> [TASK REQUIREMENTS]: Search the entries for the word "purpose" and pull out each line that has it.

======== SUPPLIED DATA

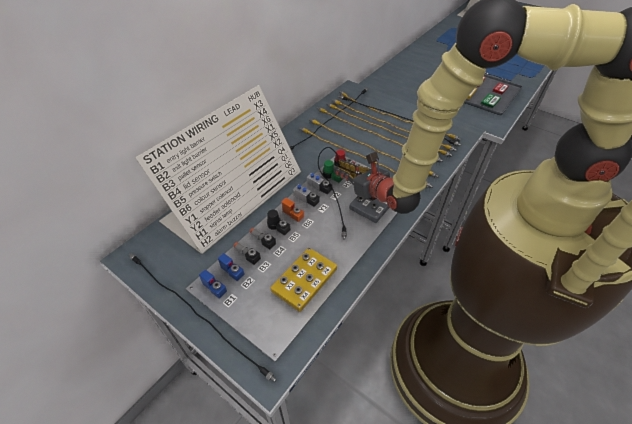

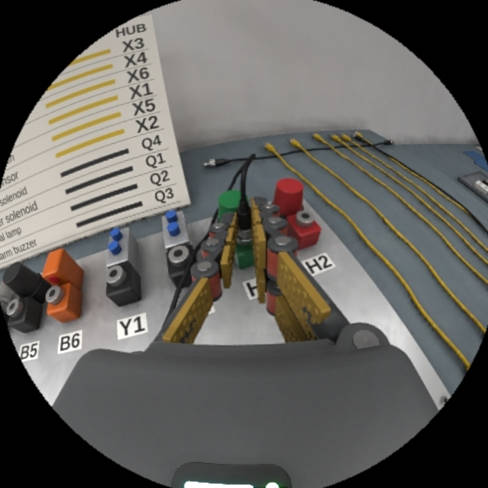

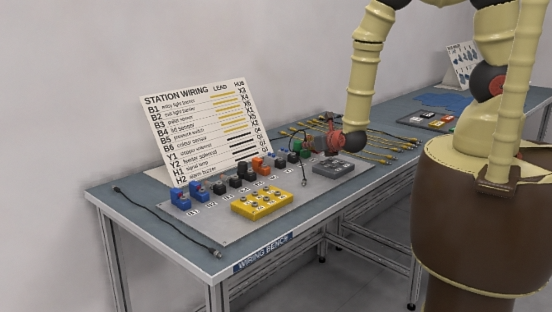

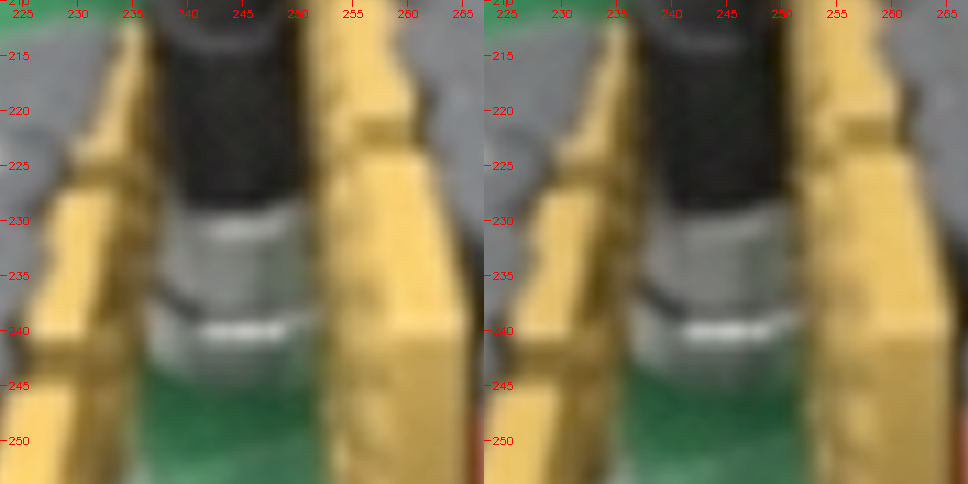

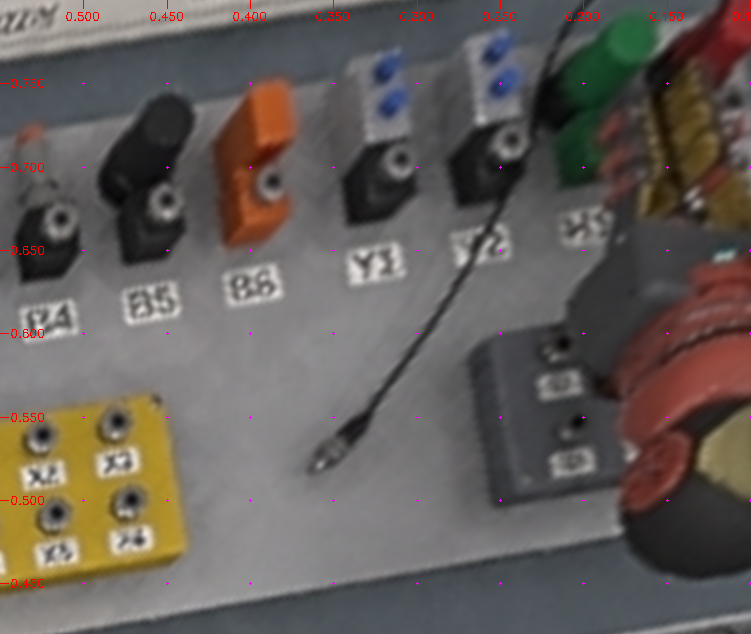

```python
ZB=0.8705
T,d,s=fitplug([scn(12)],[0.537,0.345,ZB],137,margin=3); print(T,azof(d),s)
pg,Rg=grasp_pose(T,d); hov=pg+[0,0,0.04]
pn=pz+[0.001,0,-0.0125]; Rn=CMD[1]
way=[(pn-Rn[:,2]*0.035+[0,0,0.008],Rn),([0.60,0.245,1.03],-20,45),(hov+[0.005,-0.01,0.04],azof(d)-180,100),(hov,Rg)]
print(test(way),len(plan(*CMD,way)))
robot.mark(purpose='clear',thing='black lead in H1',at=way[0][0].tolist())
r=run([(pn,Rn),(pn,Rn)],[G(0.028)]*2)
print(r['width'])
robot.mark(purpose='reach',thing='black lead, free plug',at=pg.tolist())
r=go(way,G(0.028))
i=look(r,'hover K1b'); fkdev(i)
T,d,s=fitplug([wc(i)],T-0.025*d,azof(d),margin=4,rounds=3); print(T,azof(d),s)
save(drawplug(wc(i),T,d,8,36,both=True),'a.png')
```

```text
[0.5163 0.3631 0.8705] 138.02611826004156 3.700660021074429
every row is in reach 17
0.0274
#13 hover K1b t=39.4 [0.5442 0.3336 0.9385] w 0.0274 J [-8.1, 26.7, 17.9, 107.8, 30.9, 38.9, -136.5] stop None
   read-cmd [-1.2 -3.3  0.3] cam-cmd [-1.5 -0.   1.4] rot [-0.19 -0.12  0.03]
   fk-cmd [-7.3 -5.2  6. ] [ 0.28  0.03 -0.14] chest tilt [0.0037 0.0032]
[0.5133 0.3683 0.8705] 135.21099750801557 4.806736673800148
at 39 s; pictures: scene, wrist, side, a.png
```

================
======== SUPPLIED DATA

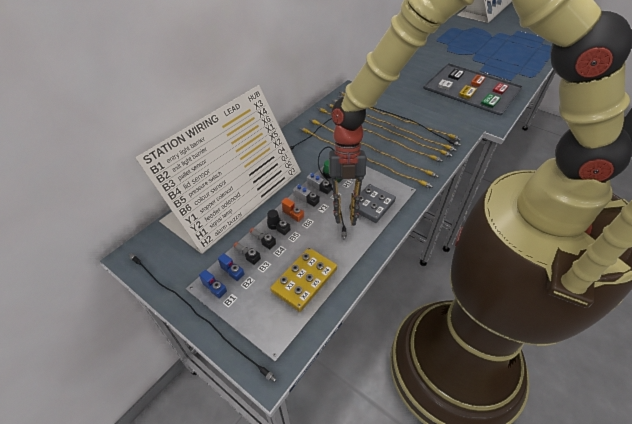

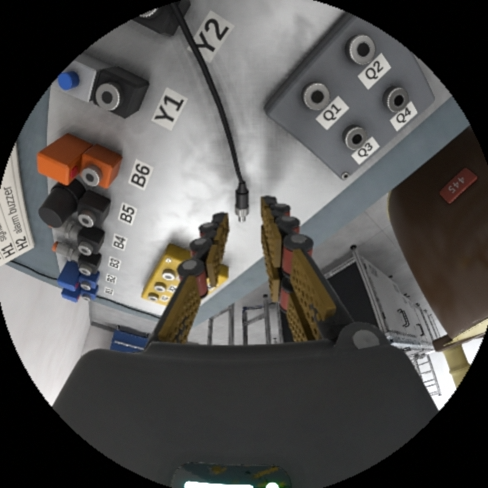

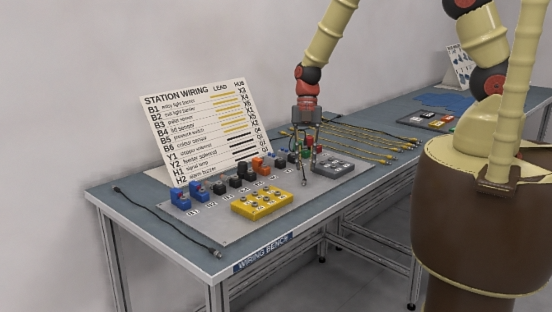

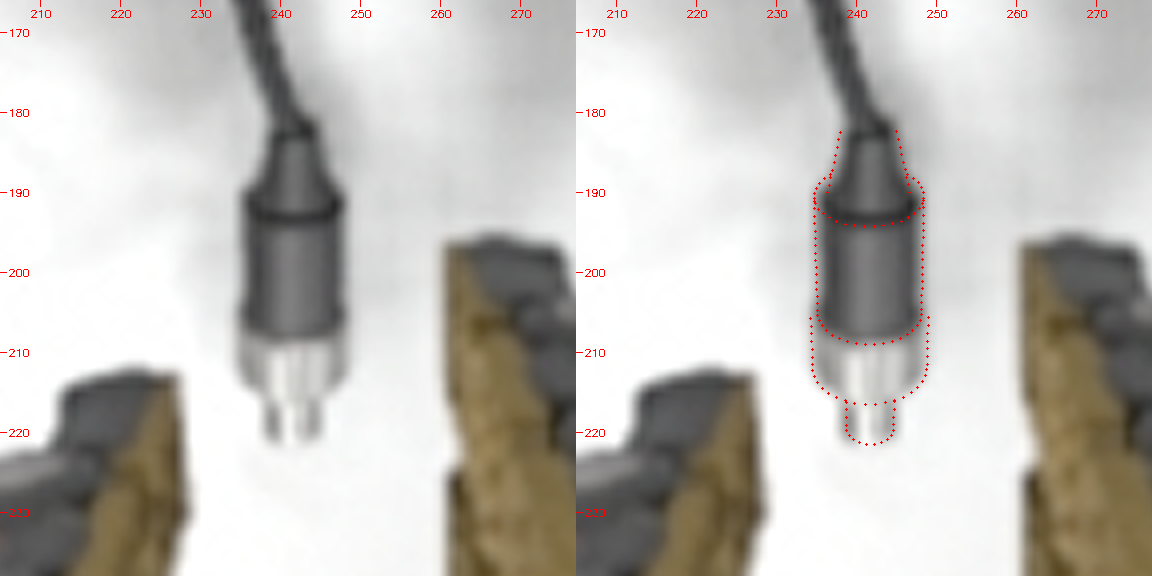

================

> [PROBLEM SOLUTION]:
robot.mark(purpose='clear',thing='black lead in H1',at=way[0][0].tolist())
robot.mark(purpose='reach',thing='black lead, free plug',at=pg.tolist())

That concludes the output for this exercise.